Aneuploidy, most commonly trisomy 3 or trisomy 18 or both, often occurs in MALT lymphoma.9 In our series, primary intestinal MALT lymphoma was characterised by significantly higher frequency of trisomy 3 or 18 (81% v 36%, p=0.024; 81% v 14%, p<0.001), in contrast to secondary intestinal MALT lymphoma and localised gastric MALT lymphoma. The high frequency of both numerical aberrations in primary intestinal MALT lymphomas suggests that one or more genes in chromosomes 3 and 18 are involved in the pathogenesis of these neoplasms. As opposed to t(11;18)(q21;q21), the presence of trisomies 3 and 18 appears to be associated with localised intestinal disease. The presence of t(11;18)(q21;q21) in gastric lymphoma has repeatedly been reported as a negative prognostic factor in terms of lymphoma regression following H pylori eradication.23 Interestingly, it has recently been suggested that t(11;18)(q21;q21) positive patients have a longer time to relapse than those without the translocation.24 The current report, however, is the first to define trisomies 3 and 18 as genetic hallmarks of intestinal lymphoma.

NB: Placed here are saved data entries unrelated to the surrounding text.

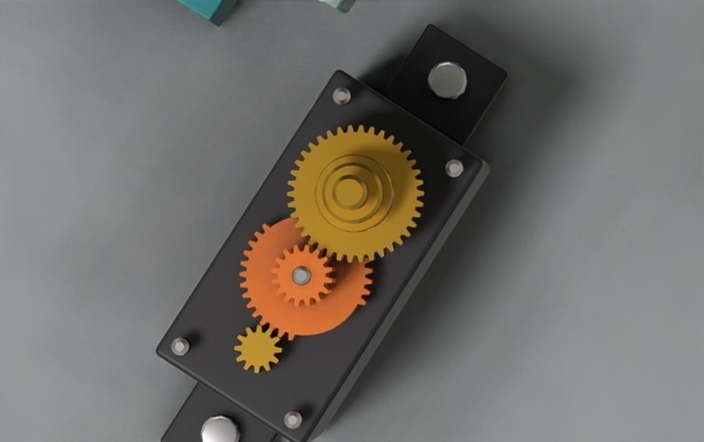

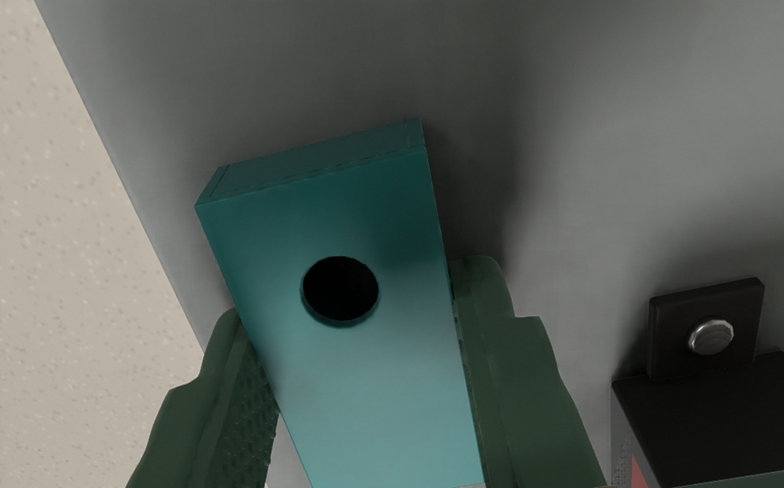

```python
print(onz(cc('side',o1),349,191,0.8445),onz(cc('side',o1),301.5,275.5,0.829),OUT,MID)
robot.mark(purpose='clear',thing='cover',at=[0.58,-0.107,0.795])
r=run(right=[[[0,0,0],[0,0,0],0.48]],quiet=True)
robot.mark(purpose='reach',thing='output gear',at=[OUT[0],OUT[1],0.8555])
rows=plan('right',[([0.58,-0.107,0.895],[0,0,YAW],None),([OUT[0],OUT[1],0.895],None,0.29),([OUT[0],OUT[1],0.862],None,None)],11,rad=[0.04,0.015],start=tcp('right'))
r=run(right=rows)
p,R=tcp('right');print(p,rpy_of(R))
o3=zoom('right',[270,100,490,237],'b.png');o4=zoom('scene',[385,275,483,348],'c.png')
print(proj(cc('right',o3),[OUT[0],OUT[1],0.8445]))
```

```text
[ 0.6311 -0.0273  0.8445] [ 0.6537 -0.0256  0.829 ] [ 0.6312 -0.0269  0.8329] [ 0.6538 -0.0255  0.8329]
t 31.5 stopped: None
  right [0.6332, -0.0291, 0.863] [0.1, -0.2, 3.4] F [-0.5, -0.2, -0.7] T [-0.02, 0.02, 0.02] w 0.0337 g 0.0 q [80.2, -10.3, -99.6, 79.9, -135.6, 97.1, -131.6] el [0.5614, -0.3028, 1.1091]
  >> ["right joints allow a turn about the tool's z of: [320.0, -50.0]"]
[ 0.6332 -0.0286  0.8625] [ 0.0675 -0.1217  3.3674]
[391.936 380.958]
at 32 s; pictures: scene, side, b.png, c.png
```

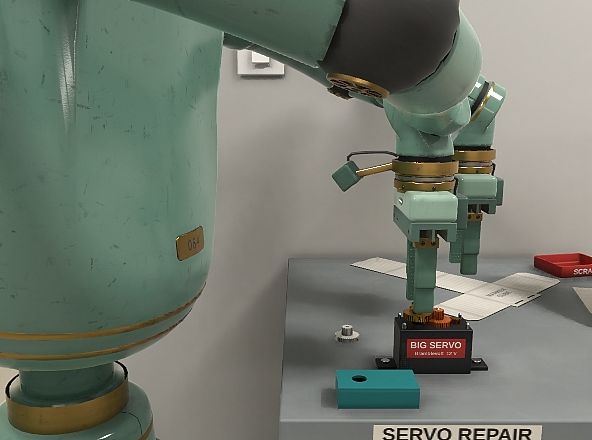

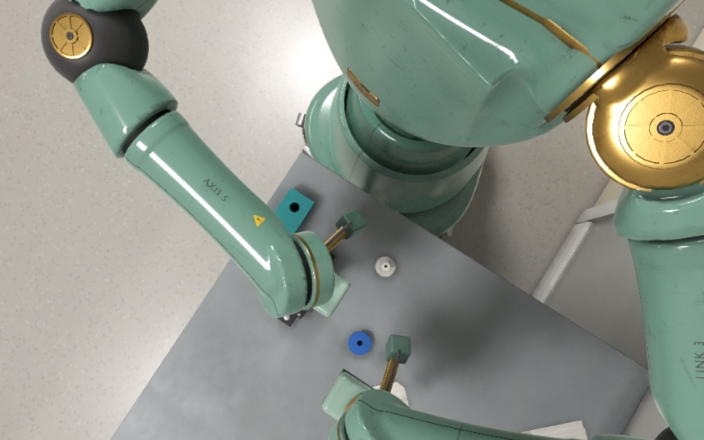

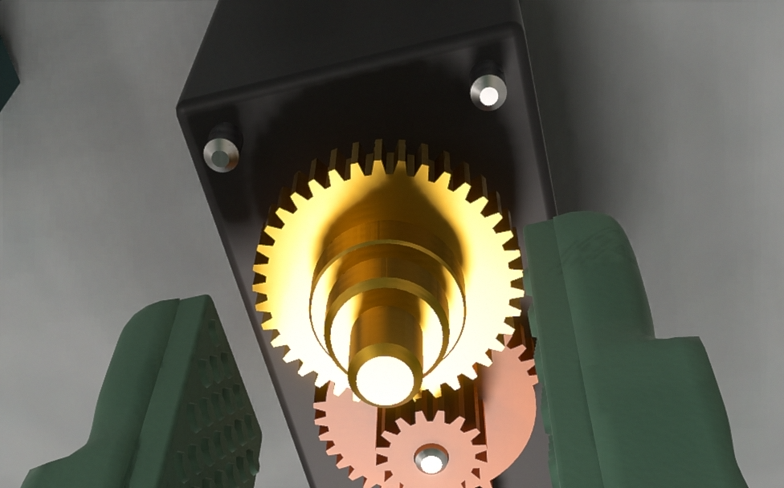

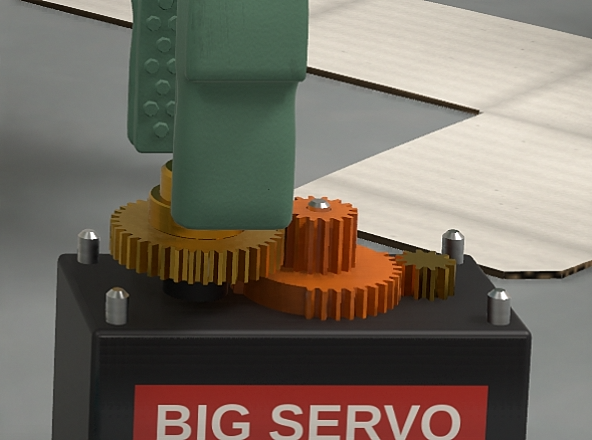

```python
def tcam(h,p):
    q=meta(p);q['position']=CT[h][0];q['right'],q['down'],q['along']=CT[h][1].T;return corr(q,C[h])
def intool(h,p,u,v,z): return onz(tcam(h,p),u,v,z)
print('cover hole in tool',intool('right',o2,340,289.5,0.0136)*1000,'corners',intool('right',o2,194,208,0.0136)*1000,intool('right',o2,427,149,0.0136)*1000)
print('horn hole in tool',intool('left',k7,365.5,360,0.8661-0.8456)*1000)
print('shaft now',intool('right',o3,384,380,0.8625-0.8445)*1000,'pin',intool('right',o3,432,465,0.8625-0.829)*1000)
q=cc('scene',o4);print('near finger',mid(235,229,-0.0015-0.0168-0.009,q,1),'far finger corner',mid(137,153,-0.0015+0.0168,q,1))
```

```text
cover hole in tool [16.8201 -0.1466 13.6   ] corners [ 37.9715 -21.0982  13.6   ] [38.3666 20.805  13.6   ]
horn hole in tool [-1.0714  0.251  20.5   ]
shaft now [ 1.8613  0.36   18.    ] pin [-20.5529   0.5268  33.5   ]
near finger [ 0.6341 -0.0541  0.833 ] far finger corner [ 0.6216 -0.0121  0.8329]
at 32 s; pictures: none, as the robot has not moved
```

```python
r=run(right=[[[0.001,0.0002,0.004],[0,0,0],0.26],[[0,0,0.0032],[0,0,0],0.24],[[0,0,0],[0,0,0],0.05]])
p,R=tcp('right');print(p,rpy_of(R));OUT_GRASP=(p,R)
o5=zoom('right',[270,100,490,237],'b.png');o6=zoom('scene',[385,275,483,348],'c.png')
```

Because of the relative rarity of the disease, the potential prognostic implications of these genetic aberrations in intestinal MALT lymphoma have not been studied so far and should be addressed in future series involving larger numbers of patients.
Taken together, our data show that MALT lymphoma in the intestine reflects secondary spread from gastric MALT lymphoma in a high percentage of patients as judged by extensive staging. Primary intestinal MALT lymphoma, however, appears to be characterised by different genetic changes from secondary intestinal or localised gastric MALT lymphoma, probably reflecting a different pathogenesis.
BAC - bacterial artificial chromosome
FISH - fluorescence in situ hybridisation
MALT - mucosa associated lymphoid tissue
RT‐PCR - reverse transcriptase polymerase chain reaction
Conflict of interest: None declared.